The Nature of Water and Air by Regina McBride

Emily White of the New York Times Book Review says “Regina McBride writes in a shimmering and often hypnotic prose style, one that’s full of incantatory repetition…The Nature of Water and Air has an urgent melancholy about it — it casts an undeniable spell.”

I have mixed feelings about this book. On the one hand, I thought McBride managed to capture a particular time and place (1970s Ireland) extremely well. I was intrigued by the book’s opening lines: “There are silences all around my mother’s story.” But in some intangible way, I felt that the novel failed me.

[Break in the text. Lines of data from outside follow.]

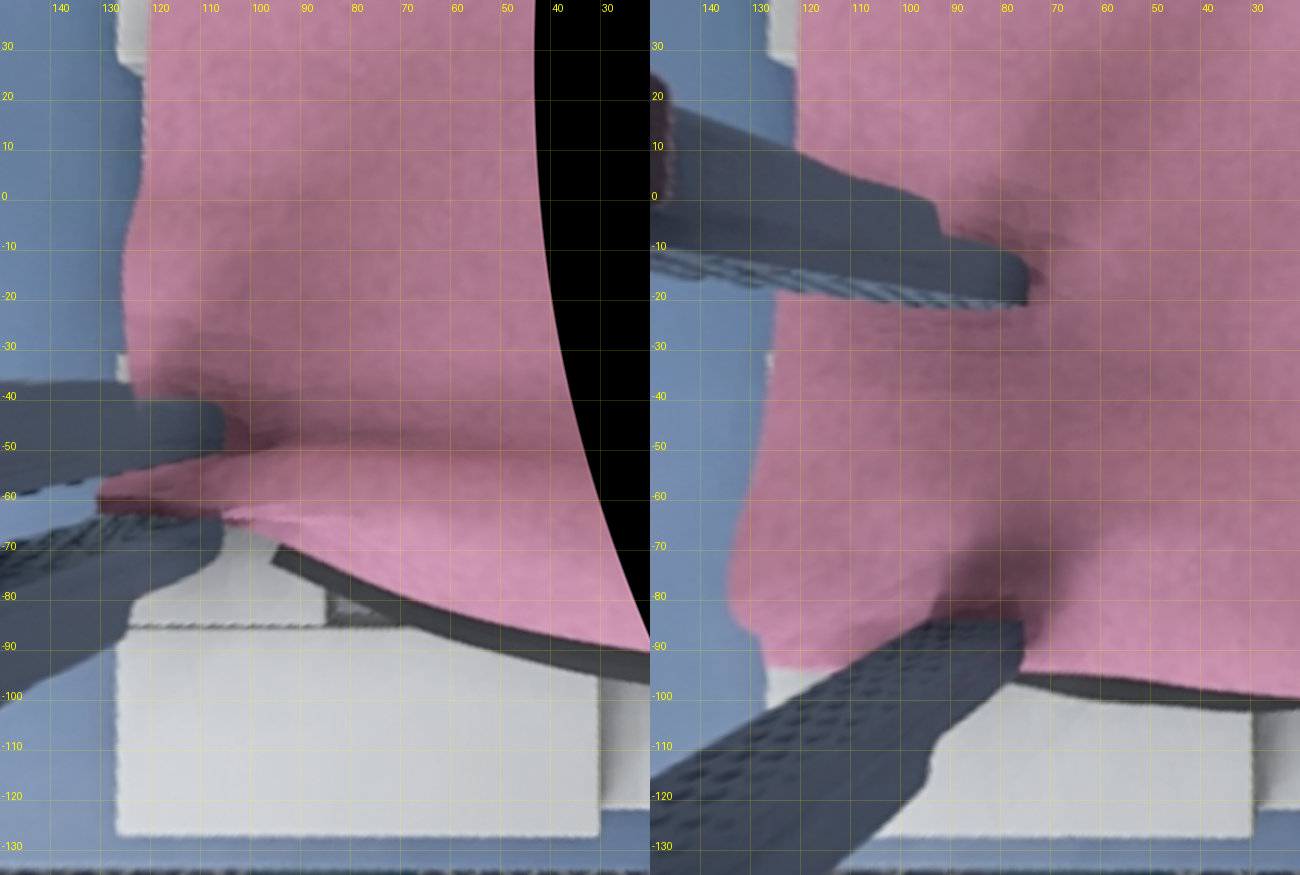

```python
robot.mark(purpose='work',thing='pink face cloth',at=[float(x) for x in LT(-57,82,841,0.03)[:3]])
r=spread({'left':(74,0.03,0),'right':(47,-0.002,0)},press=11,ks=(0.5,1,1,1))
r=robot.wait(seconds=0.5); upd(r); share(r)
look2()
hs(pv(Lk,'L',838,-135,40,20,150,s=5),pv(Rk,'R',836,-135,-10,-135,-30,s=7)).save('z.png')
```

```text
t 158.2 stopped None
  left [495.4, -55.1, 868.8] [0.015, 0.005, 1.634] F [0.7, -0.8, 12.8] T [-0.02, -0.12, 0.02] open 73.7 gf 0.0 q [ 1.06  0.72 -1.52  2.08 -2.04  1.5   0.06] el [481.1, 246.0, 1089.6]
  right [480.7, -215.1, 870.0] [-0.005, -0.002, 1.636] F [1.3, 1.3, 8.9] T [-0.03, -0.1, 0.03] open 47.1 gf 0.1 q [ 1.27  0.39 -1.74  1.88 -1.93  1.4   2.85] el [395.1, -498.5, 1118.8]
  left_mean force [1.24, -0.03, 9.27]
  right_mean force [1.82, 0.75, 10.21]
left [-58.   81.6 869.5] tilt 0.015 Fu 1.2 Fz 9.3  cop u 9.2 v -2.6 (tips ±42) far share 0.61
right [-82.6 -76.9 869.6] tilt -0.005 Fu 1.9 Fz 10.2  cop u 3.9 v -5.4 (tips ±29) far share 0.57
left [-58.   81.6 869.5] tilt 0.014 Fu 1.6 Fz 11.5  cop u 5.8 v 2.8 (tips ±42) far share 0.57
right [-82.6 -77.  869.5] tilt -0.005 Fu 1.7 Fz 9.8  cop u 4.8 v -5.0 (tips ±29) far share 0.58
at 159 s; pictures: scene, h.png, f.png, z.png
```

The narrator of The Nature of Water and Air is Clodagh, a sensitive, intelligent girl whose life is touched by tragedy. Clodagh and her twin sister, Mare, live with Agatha, their emotionally distant mother, and Mrs. O’Dare, their housekeeper, in a crumbling manor house. Agatha is not a traditional mother- before she “settled” she was a tinker- part of a sub-culture of people who traveled in caravans, selling bits and pieces and camping in fields. What little affection Agatha does manage to share goes to Mare, who is very ill and subsequently dies. Clodagh spends the rest of her young childhood watching her mother from behind corners and through windows.

It is difficult to say much more about this book without spoiling some of its revelations.

McBride is a poet and it’s apparent in her prose. Her writing is lyrical and often quite lovely, but it also occasionally stands in the way of the narrative. While I can’t say that I loved this book, I certainly appreciated McBride’s talent. And in the end, despite some of the questions I had, I felt satisfied by the time I had spent with Clodagh.